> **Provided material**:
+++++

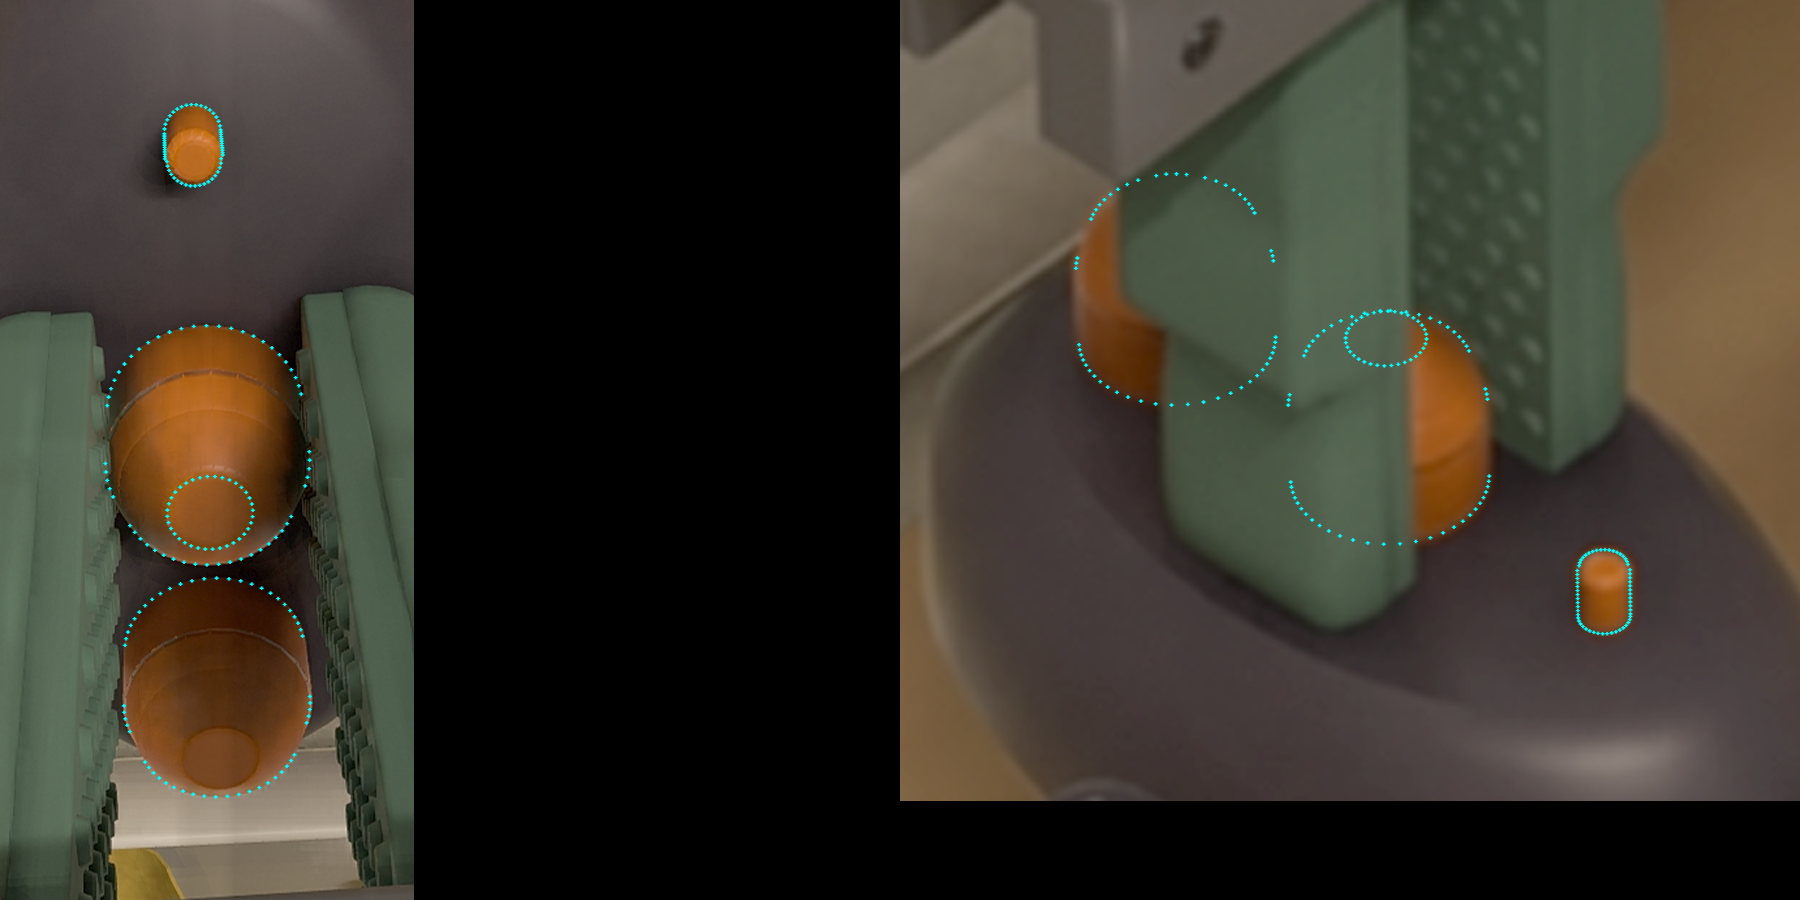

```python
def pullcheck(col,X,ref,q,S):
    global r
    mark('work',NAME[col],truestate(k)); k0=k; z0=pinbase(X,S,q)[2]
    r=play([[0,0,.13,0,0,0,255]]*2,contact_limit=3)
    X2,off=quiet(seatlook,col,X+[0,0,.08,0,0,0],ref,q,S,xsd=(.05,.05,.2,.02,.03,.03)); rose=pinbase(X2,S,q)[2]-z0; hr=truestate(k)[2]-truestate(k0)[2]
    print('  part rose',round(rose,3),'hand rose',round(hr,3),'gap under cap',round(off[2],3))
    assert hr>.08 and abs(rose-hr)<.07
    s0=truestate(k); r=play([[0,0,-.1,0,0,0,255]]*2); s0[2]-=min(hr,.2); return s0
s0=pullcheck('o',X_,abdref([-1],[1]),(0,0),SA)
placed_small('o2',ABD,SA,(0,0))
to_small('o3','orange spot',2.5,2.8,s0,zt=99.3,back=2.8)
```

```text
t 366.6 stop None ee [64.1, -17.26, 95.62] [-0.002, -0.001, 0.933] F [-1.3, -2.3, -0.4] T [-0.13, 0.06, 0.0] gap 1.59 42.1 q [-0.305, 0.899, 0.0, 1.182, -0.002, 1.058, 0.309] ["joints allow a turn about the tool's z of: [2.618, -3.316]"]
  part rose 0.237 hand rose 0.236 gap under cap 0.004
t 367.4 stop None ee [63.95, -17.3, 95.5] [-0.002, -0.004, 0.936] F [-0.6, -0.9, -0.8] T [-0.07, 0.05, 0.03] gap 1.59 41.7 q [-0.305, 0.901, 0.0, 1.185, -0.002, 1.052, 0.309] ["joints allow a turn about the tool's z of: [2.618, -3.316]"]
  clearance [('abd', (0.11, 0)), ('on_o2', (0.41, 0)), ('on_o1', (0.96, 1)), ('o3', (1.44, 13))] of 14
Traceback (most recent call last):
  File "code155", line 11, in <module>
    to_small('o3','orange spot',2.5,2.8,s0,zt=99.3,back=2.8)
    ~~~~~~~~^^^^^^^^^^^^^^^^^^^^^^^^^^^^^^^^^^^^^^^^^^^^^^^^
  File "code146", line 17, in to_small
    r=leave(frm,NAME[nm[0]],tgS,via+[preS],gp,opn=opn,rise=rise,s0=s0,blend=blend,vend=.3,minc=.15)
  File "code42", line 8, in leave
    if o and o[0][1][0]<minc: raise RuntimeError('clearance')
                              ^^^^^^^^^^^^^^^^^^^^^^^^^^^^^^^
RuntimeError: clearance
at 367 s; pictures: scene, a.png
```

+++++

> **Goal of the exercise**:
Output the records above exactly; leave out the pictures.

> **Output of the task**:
```python
def pullcheck(col,X,ref,q,S):
    global r
    mark('work',NAME[col],truestate(k)); k0=k; z0=pinbase(X,S,q)[2]
    r=play([[0,0,.13,0,0,0,255]]*2,contact_limit=3)
    X2,off=quiet(seatlook,col,X+[0,0,.08,0,0,0],ref,q,S,xsd=(.05,.05,.2,.02,.03,.03)); rose=pinbase(X2,S,q)[2]-z0; hr=truestate(k)[2]-truestate(k0)[2]
    print('  part rose',round(rose,3),'hand rose',round(hr,3),'gap under cap',round(off[2],3))
    assert hr>.08 and abs(rose-hr)<.07
    s0=truestate(k); r=play([[0,0,-.1,0,0,0,255]]*2); s0[2]-=min(hr,.2); return s0
s0=pullcheck('o',X_,abdref([-1],[1]),(0,0),SA)
placed_small('o2',ABD,SA,(0,0))
to_small('o3','orange spot',2.5,2.8,s0,zt=99.3,back=2.8)
```

```text
t 366.6 stop None ee [64.1, -17.26, 95.62] [-0.002, -0.001, 0.933] F [-1.3, -2.3, -0.4] T [-0.13, 0.06, 0.0] gap 1.59 42.1 q [-0.305, 0.899, 0.0, 1.182, -0.002, 1.058, 0.309] ["joints allow a turn about the tool's z of: [2.618, -3.316]"]
  part rose 0.237 hand rose 0.236 gap under cap 0.004
t 367.4 stop None ee [63.95, -17.3, 95.5] [-0.002, -0.004, 0.936] F [-0.6, -0.9, -0.8] T [-0.07, 0.05, 0.03] gap 1.59 41.7 q [-0.305, 0.901, 0.0, 1.185, -0.002, 1.052, 0.309] ["joints allow a turn about the tool's z of: [2.618, -3.316]"]
  clearance [('abd', (0.11, 0)), ('on_o2', (0.41, 0)), ('on_o1', (0.96, 1)), ('o3', (1.44, 13))] of 14
Traceback (most recent call last):
  File "code155", line 11, in <module>
    to_small('o3','orange spot',2.5,2.8,s0,zt=99.3,back=2.8)
    ~~~~~~~~^^^^^^^^^^^^^^^^^^^^^^^^^^^^^^^^^^^^^^^^^^^^^^^^
  File "code146", line 17, in to_small
    r=leave(frm,NAME[nm[0]],tgS,via+[preS],gp,opn=opn,rise=rise,s0=s0,blend=blend,vend=.3,minc=.15)
  File "code42", line 8, in leave
    if o and o[0][1][0]<minc: raise RuntimeError('clearance')
                              ^^^^^^^^^^^^^^^^^^^^^^^^^^^^^^^
RuntimeError: clearance
at 367 s; pictures: scene, a.png
```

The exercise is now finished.